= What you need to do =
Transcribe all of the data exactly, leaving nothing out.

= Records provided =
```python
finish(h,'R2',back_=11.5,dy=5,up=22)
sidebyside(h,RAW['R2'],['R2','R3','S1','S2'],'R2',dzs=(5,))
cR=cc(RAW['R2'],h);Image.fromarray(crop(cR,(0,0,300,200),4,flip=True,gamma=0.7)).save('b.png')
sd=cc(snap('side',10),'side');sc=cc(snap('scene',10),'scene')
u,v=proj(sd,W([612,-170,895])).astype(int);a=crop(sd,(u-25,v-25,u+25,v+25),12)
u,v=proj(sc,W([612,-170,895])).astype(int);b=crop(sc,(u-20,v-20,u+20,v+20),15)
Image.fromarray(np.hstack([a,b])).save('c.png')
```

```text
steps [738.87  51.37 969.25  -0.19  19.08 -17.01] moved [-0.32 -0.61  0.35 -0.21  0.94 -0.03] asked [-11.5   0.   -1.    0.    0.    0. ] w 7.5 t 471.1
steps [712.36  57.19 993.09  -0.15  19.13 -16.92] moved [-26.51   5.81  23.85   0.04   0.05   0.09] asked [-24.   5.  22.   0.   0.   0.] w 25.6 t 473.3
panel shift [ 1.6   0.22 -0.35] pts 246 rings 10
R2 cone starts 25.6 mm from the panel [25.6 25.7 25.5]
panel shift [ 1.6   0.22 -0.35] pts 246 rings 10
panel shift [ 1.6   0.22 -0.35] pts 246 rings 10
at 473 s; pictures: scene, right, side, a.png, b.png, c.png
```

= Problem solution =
```python
finish(h,'R2',back_=11.5,dy=5,up=22)
sidebyside(h,RAW['R2'],['R2','R3','S1','S2'],'R2',dzs=(5,))
cR=cc(RAW['R2'],h);Image.fromarray(crop(cR,(0,0,300,200),4,flip=True,gamma=0.7)).save('b.png')
sd=cc(snap('side',10),'side');sc=cc(snap('scene',10),'scene')
u,v=proj(sd,W([612,-170,895])).astype(int);a=crop(sd,(u-25,v-25,u+25,v+25),12)
u,v=proj(sc,W([612,-170,895])).astype(int);b=crop(sc,(u-20,v-20,u+20,v+20),15)
Image.fromarray(np.hstack([a,b])).save('c.png')
```

```text
steps [738.87  51.37 969.25  -0.19  19.08 -17.01] moved [-0.32 -0.61  0.35 -0.21  0.94 -0.03] asked [-11.5   0.   -1.    0.    0.    0. ] w 7.5 t 471.1
steps [712.36  57.19 993.09  -0.15  19.13 -16.92] moved [-26.51   5.81  23.85   0.04   0.05   0.09] asked [-24.   5.  22.   0.   0.   0.] w 25.6 t 473.3
panel shift [ 1.6   0.22 -0.35] pts 246 rings 10
R2 cone starts 25.6 mm from the panel [25.6 25.7 25.5]
panel shift [ 1.6   0.22 -0.35] pts 246 rings 10
panel shift [ 1.6   0.22 -0.35] pts 246 rings 10
at 473 s; pictures: scene, right, side, a.png, b.png, c.png
```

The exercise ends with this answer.